Common anemia drug may protect hearts of infants undergoing surgical repair of congenital defects

Medical College of Wisconsin researchers may have promising news for the many infants who are born with a congenital heart defect serious enough to require surgery before their first birthday. Congenital heart defects occur in one out of every 125 newborn children. One-third of these infants will require a major surgical procedure within their first year to prevent premature death.

The team, led by John E. Baker, Ph.D., professor of pediatric surgery at the Medical College of Wisconsin, found that infant rabbit hearts receiving a single, pre-surgical treatment of erythropoietin, a drug commonly used to treat anemia, recovered better than hearts that did not.

Their study, funded in part by the National Institutes of Health, and reported in the April 21 issue of Basic Research in Cardiology, indicates that erythropoietin may be a practical way to increase protection of the heart from damage due to temporary interruptions of blood flow during surgery.

“Protecting a child’s heart during surgical repair of birth defects remains a challenge for the cardiac surgeon,” says Dr.
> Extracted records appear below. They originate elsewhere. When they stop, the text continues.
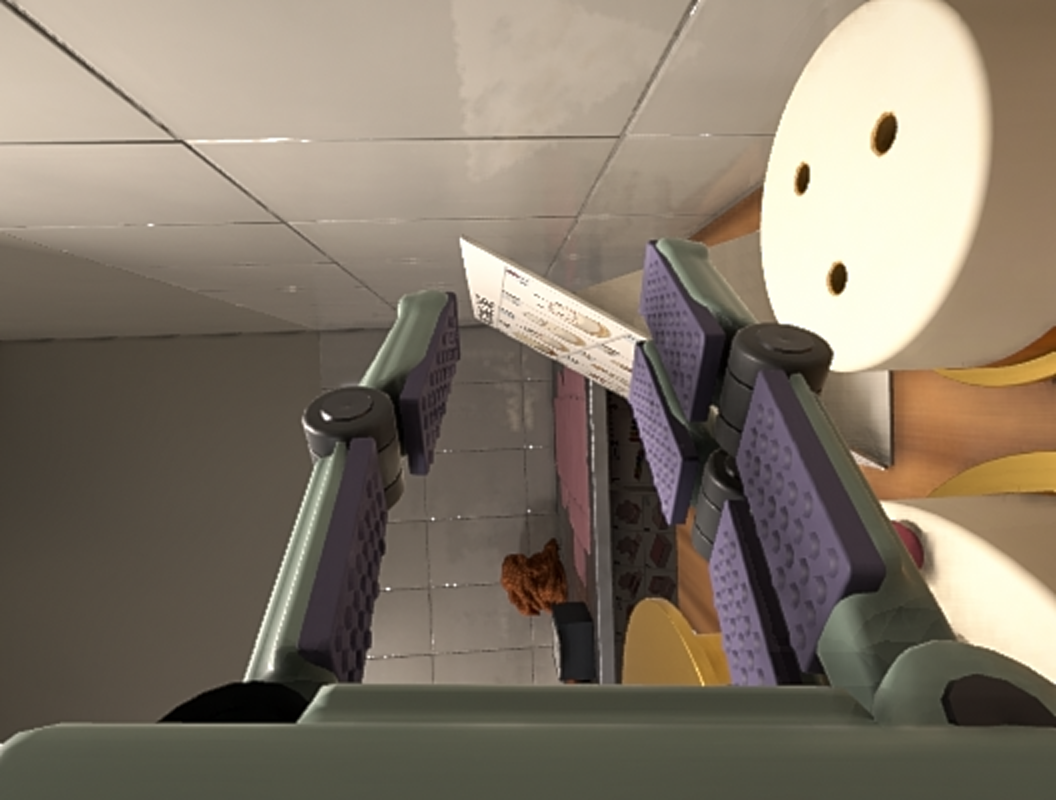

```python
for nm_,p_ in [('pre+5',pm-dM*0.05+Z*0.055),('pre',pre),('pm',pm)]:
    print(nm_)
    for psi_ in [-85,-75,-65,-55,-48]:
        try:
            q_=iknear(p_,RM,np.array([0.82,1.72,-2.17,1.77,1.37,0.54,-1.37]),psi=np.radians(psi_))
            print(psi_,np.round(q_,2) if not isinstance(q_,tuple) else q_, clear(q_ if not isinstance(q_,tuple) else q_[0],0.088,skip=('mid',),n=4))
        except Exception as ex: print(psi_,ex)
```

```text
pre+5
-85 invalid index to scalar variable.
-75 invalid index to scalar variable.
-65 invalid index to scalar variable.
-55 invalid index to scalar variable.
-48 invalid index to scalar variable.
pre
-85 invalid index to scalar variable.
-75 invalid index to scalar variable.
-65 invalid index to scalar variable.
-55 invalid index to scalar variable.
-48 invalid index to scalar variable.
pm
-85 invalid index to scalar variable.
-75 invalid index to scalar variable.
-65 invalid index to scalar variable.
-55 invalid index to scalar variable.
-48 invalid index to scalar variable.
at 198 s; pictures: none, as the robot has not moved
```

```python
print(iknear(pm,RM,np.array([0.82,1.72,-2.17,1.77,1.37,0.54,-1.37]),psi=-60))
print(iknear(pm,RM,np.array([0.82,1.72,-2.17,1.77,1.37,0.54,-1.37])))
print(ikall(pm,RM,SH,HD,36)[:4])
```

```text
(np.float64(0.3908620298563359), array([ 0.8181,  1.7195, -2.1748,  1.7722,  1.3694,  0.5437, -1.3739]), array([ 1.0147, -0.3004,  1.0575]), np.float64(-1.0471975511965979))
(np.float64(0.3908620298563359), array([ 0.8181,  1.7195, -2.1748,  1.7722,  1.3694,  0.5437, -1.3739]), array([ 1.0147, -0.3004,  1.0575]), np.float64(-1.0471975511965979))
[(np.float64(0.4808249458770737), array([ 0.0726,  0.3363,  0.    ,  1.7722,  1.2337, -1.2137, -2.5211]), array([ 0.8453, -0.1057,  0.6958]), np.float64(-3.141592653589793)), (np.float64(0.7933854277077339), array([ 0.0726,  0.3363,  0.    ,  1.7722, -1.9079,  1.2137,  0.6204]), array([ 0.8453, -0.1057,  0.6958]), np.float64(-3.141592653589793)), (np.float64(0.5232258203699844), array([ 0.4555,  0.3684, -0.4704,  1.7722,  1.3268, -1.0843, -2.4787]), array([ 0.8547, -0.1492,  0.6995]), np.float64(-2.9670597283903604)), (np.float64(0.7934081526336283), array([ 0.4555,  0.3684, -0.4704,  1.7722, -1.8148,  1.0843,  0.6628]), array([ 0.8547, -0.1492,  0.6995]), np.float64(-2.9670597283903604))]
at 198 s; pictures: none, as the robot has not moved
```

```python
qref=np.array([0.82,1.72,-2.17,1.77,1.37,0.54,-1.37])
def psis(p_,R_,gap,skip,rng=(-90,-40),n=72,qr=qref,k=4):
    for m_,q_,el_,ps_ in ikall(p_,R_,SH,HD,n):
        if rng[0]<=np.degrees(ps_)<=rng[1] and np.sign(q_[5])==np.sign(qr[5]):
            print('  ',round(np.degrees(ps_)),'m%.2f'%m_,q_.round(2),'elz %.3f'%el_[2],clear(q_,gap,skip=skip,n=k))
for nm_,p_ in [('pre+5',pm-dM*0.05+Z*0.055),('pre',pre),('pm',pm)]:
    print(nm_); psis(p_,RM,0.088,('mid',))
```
Baker. “We are encouraged by the results of this study because currently, there are no medical therapies available to protect the heart against the damaging effects of surgery.”

Dr. Baker’s team found that, when measured by improved heart function, erythropoietin appears to substantially and immediately decrease injury to the rabbit heart in a setting simulating surgical repair.

Children undergoing heart surgery suffer varying degrees of oxygen deprivation or cyanosis when the heart is chronically perfused with inadequately oxygenated blood. Dr. Baker and colleagues sought to unravel the natural mechanisms by which hearts protect themselves against chronic hypoxia.

In earlier studies, the team showed that infant human and rabbit hearts adapted to chronic hypoxia by activating specific signaling pathways and increasing nitric oxide production. They also found that the method by which hearts adapt to chronic hypoxia from birth results in a process called erythropoiesis, which is an increase in hemoglobin and hematocrit. These blood components are key to increasing the transport of oxygen to the heart. This process is moderated by the protein erythropoietin, of which a human recombinant version, sold as Procrit or Epogen, is currently used to treat anemia.

In a classic example of translational, bench-to-bedside, research the authors are planning to seek approval to conduct a clinical trial at Children’s Hospital of Wisconsin to evaluate the ability of erythropoietin to protect the infant human heart during surgical repair of congenital heart defects. Children’s Hospital is a major teaching affiliate of the Medical College.